= Jewish agricultural colonies in the Russian Empire =

Agricultural colonies made up of Jews in the Russian Empire

Jewish agricultural colonies in the Russian Empire, also referred to as individually as koloniia ( kolonii; колония) were first established in Kherson Governorate in 1806. The ukase of 9 December 1804 allowed Jews for the first time in Russia to purchase land for farming settlements. Jews were provided with various incentives: tax abatements, reduced land prices, and (after the 1827 decree on military conscription, which introduced it for the Jews) exemption from military service. Other colonies in New Russia and Western Krai followed. In 1835 an abortive attempt to establish Jewish colonies in Siberia was made. Another major colonization was initiated in Yekaterinoslav Governorate in 1846. In 1858, 18 Jewish agricultural colonies were registered in Podolia Governorate, involving over 1,100 families. One of the largest and most successful was Starozakrevskyi Maidan. By 1900, there were about 100,000 Jewish colonists throughout Russia.

In early 1890s, an English writer Arnold White visited the Kherson colonies to investigate the status of Russian Jews by commission from Baron Hirsch. He noted that colonies grew due to natural population increase since their inception, despite hardships, and that after 80 years, there was not enough land. He also noted that Jewish women were not permitted to do field work.

Jewish agricultural colonies became more successful than the Russian government initially expected.
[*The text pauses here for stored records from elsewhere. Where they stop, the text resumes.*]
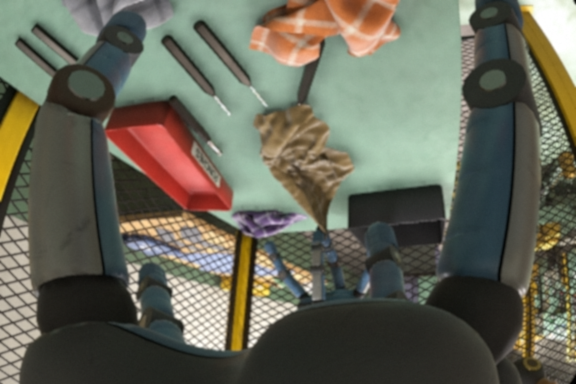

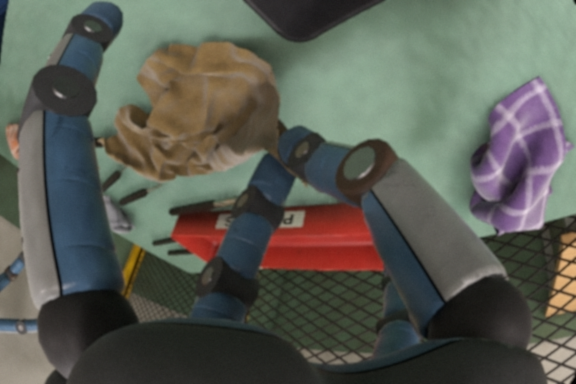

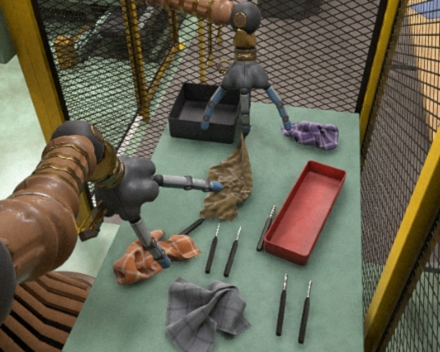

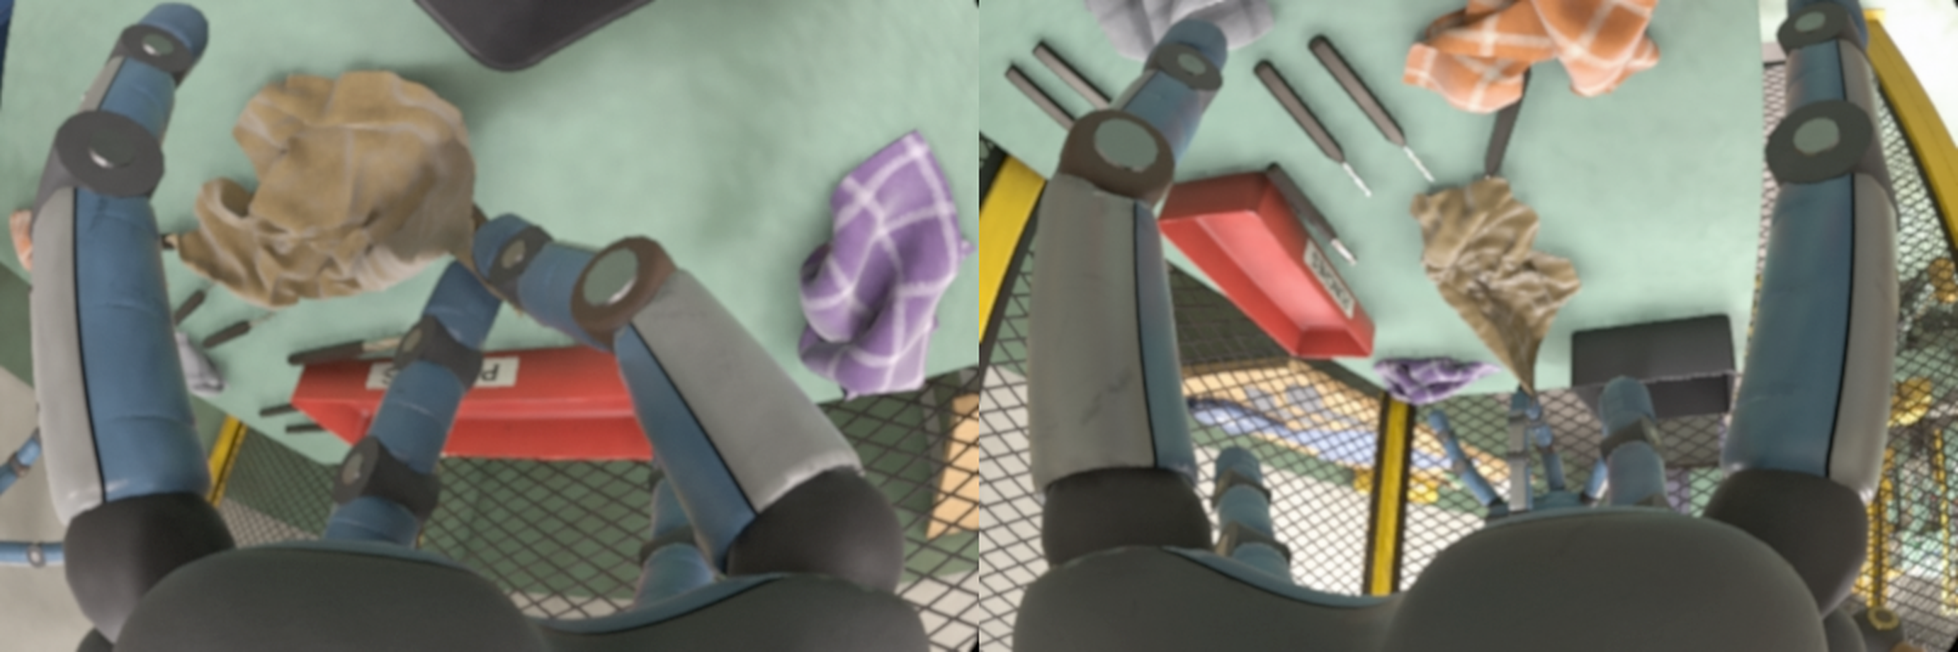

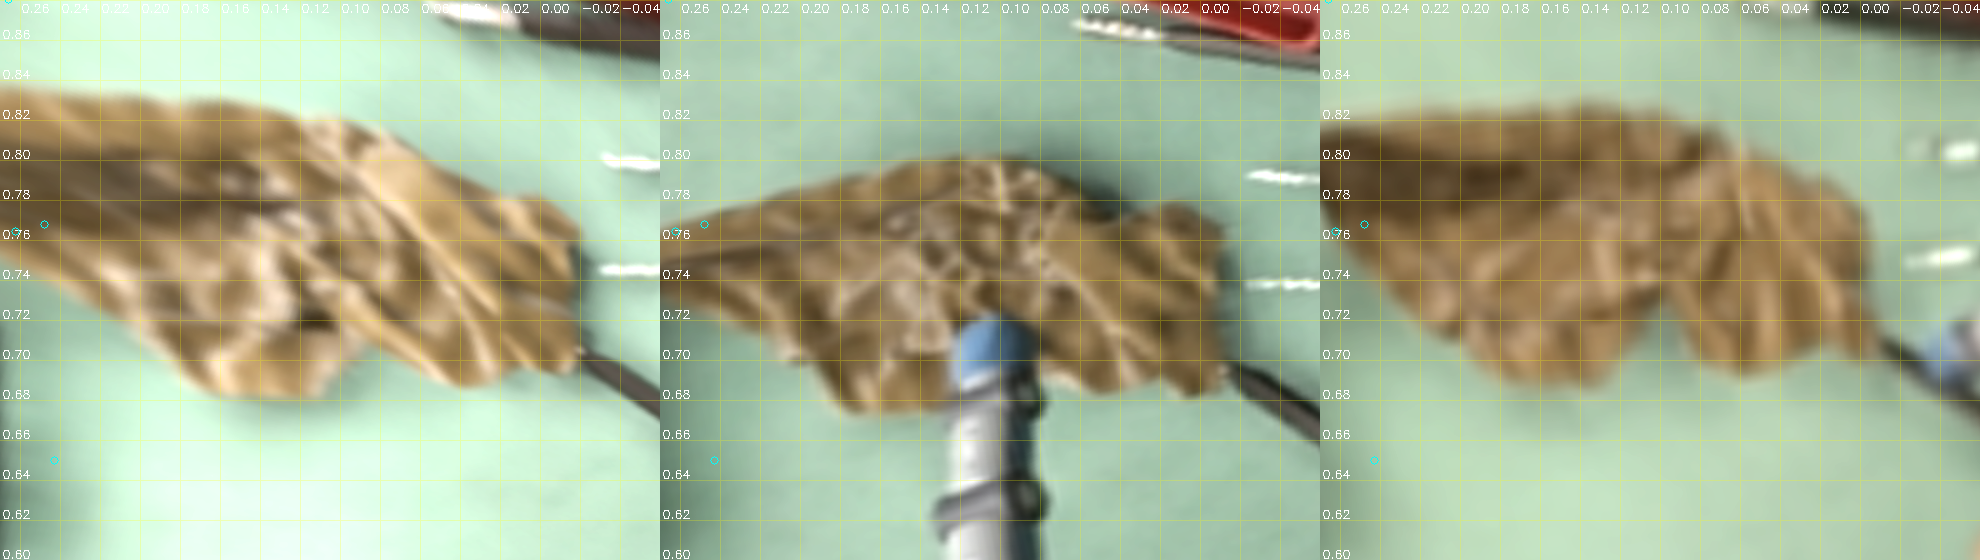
Some Jewish agricultural colonies turned into full-fledged Jewish shtetls with thriving merchant businesses not related to the agricultural activities originally chartered. Other kolonii became the centres for new cash crops such as sugar beets, winter wheat, or sunflowers, which particularly made Ukraine the breadbasket for all of Europe. The sugar-beet industry produced more sugar in Europe than any other source, until tropical sugar-cane crops took over in the 20th century. The Russian sugar-beet industry was controlled by Jewish families associated with the Jewish agricultural colonies, such as the wealthy Brodsky family, financial magnates based in Kiev.

Russian Jewish agricultural colonies became models for communal agricultural efforts worldwide. Karl Marx cited the kolonii as examples of workers taking control and lifting themselves up through hard work. Zionists in the early 20th century used Russian kolonii as models for kibbutzim in Israel, particularly in the Second Aliyah after 1904. After the Russian Revolution of 1917, the Bolshevik government carried out collectivization efforts during 1920–1938 (see Komzet and OZET). Many kolonii became kolkhozes during this period.

==See also==
- Am Olam
- History of the Jews in Ukraine
- Jewish agricultural colonies of Bessarabia
- Jewish Colonization Association
- Jewish gauchos
- Kibbutz
- Kolonja Izaaka
- The Jewish Steppe

==Bibliography==
- Chapin, David A. and Weinstock, Ben, The Road from Letichev: The History and Culture of a Forgotten Jewish Community in Eastern Europe, Volume 1. ISBN 0-595-00666-3 iUniverse, Lincoln, NE, 2000. (Chapter 9 "The Jewish Farmers of Podolia" provides a very detailed history of Jewish agricultural colonies.)